625632_504057549655728_2012938590_nDomination is my safe place. For those who are not in a D/s relationship it can be difficult to explain why this is the case and how it works. Sometimes it can also be difficult to explain to my Dominant what it is I need and why I need it, which can be a little more complicated.  There are, of course, many facets to our relationship; the excitement of the kink and exploring new things together, the closeness and intimacy that has developed between us and the vulnerability and trust that has grown from the open communication to name but a few.  Sir is a real gentleman. He is attentive, thoughtful and nurturing, so to some it might seem odd that I want and need him to to take a firm hand with me when I am at my weakest.

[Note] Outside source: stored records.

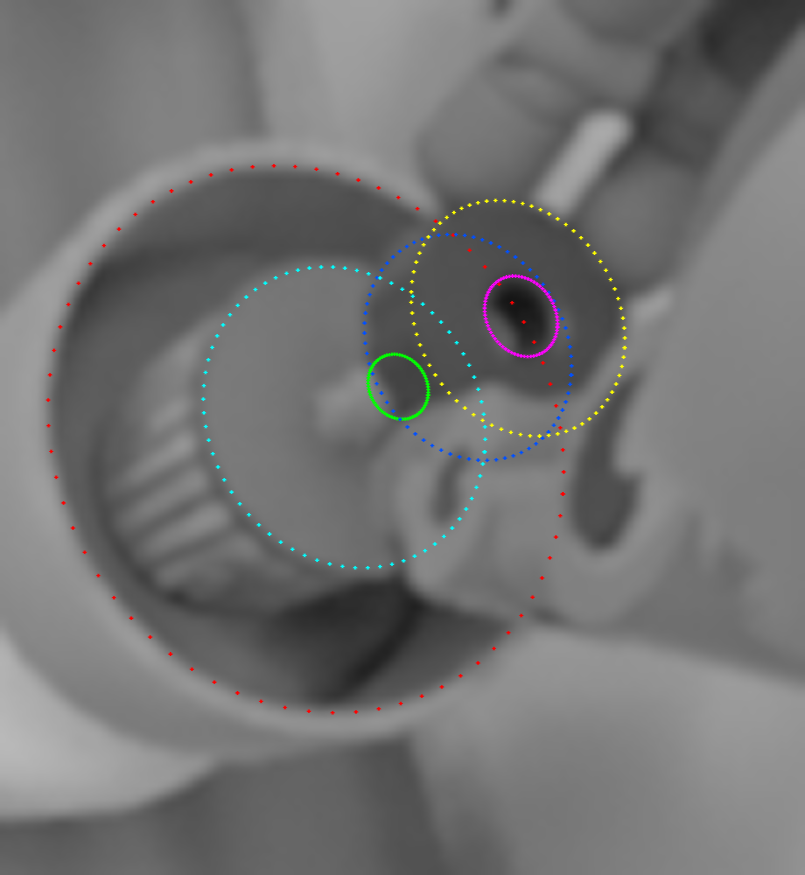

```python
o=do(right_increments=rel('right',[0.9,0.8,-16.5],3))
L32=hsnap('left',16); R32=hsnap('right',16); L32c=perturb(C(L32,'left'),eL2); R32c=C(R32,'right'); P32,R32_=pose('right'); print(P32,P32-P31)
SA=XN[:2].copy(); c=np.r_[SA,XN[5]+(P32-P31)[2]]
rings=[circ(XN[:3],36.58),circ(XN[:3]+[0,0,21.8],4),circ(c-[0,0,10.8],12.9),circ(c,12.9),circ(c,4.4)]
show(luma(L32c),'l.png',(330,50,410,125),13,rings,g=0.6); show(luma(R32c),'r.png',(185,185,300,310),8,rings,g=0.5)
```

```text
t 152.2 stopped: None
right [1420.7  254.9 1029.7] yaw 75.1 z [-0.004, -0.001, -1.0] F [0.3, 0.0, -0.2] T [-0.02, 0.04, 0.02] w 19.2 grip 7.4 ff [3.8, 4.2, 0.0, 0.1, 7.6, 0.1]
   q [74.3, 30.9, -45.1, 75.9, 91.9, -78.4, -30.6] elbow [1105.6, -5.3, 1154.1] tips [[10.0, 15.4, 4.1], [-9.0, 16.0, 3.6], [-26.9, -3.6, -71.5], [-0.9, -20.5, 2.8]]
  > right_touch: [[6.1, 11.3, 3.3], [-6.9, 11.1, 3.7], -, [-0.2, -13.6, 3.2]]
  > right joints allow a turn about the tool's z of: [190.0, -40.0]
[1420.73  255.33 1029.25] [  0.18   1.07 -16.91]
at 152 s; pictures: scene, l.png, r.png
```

I sometimes think that being firm with me under these circumstances goes against the grain with him, and it can be difficult even for him to see that it really is the kindest, most loving approach to take.  It is far more natural for him to try to protect me by making allowances for me in some way or another.  That is understandable; who wants to see the person they love in pain and struggling?  However, for him to make allowances and let me get away with things he usually wouldn’t, is the opposite of what I need: I need to be held accountable; I need the boundaries to be reinforced; I need to feel his love and support in a way which fights his natural instincts.

The reason for this is simple.  He is my rock.  He is my protection and my safety.  And I need him to be unmoving and unwavering more so when I am adrift than at any other time. When things become difficult for me, I become a person I don’t want to be. As he has his natural response, so I have mine.  I am my own worst enemy in this situation. When I feel lost and vulnerable, I withdraw.  I can snap at those who come close and I can become a bit helpless.  My behaviour, like a child’s, seems tailored to push people away so that I can sink further into myself when really this is the opposite of what I should do. It is certainly not submissive and although I am sometimes aware I am doing it, I find it very hard to stop. I want to break the cycle and self regulate, but when under pressure I find that incredibly hard to do.

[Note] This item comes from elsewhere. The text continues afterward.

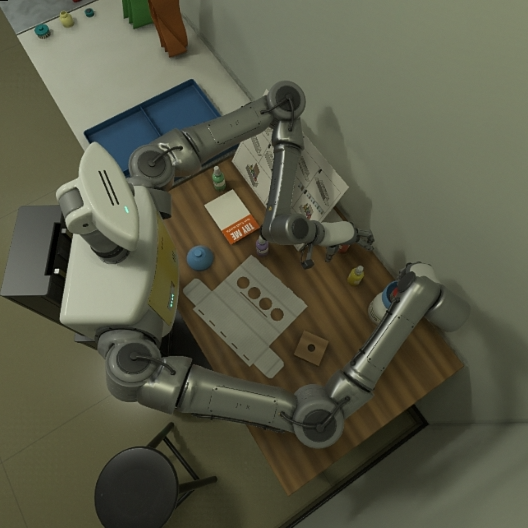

When I am struggling with a problem, the proactive, resourceful, logical approach I assume when supporting others with their issues is not the one I adopt when dealing with my own.  I become very quickly out of control, and so control is exactly what I need. If Sir enforces the rules we have agreed upon, makes demands of me and reinforces my choice of submission to him, then I fall into line quite quickly.  Left without this structure I will spiral into behaviour which pushes him away from me even though I need him close.  This is a conundrum.  Even though I am aware of what I do, I seem reasonably powerless to stop it which is exactly why I need his strength.

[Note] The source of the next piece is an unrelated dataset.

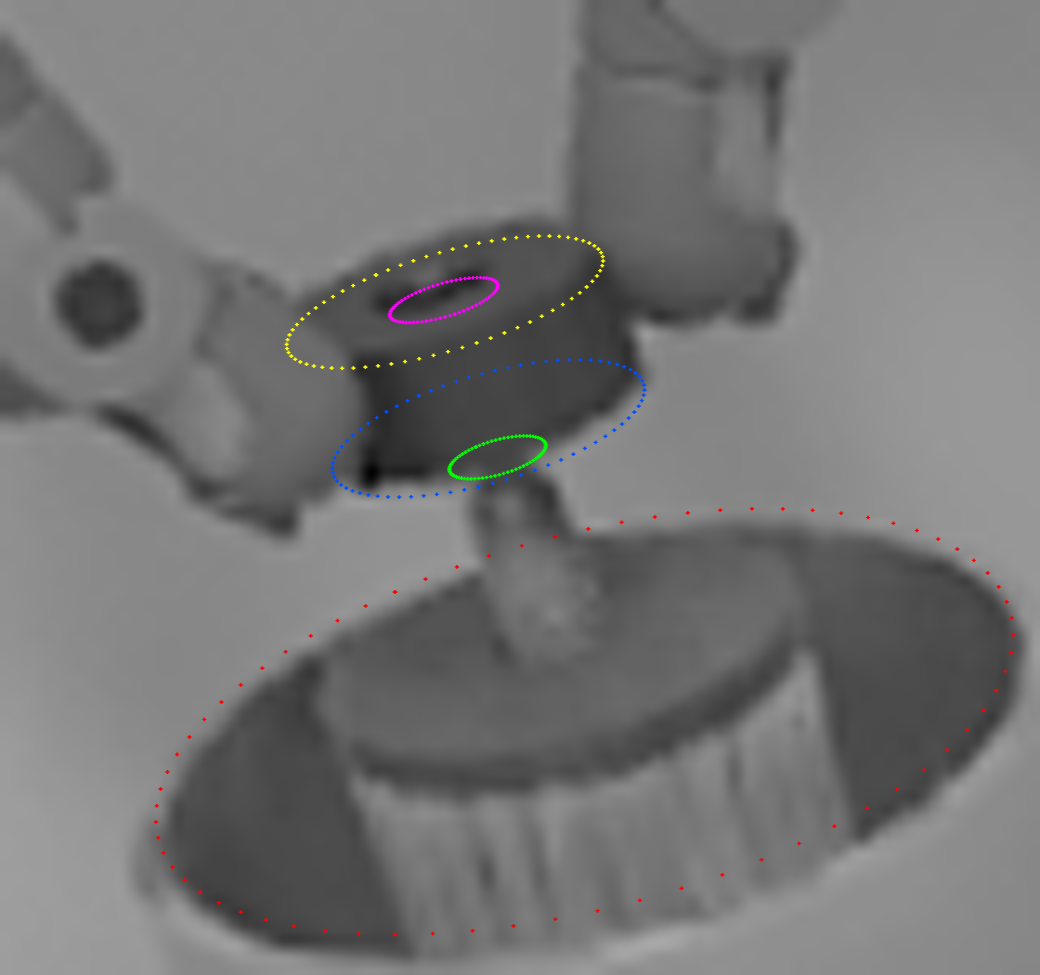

Although my behaviour can become a bit attention seeking, this is because I am feeling that people aren’t noticing what I am feeling. By Sir continuing to Dominate me, I know that he has seen me.  I know that he is watching, that he has my back and is there for me. I guess maybe it seems like tough love in a sense, but really it is the kindest, most caring thing to do.  He is essentially saving me from myself by making me his.  I know from speaking to other submissives that I am not alone in this.  I think that part of the problem can be because, contrary to public misconception, we are not weak, vulnerable shrinking violets. We are feisty, strong women who probably have that ‘approach with caution’ label surrounding them when things are not going our way.  A hedgehog can be very cute and appealing but with its prickles up it is a lot more difficult to manage.

So I guess what I am saying is that we know that you love us, we know that you care about us and, as husbands, you show that each and every day through the thoughtful and attentive ways that you are there for us.  But what we need is to have the safety and security that comes from being Dominated, especially when things are hard.  I know that for HisLordship to be tough when I am hurting is hard to do, but it really will be the best way to help.  It will tell me that he loves me, that he sees me and that he is there for me.  It will push me to him rather than away from him and let me shelter safely in his arms. He will provide control when circumstances has taken that from me and help me to make sense of what is happening and find a way forward together. It really is a case of needing to be dominated.  I need him to ask those things of me and through his Dominance to let me be the person we both deserve and want.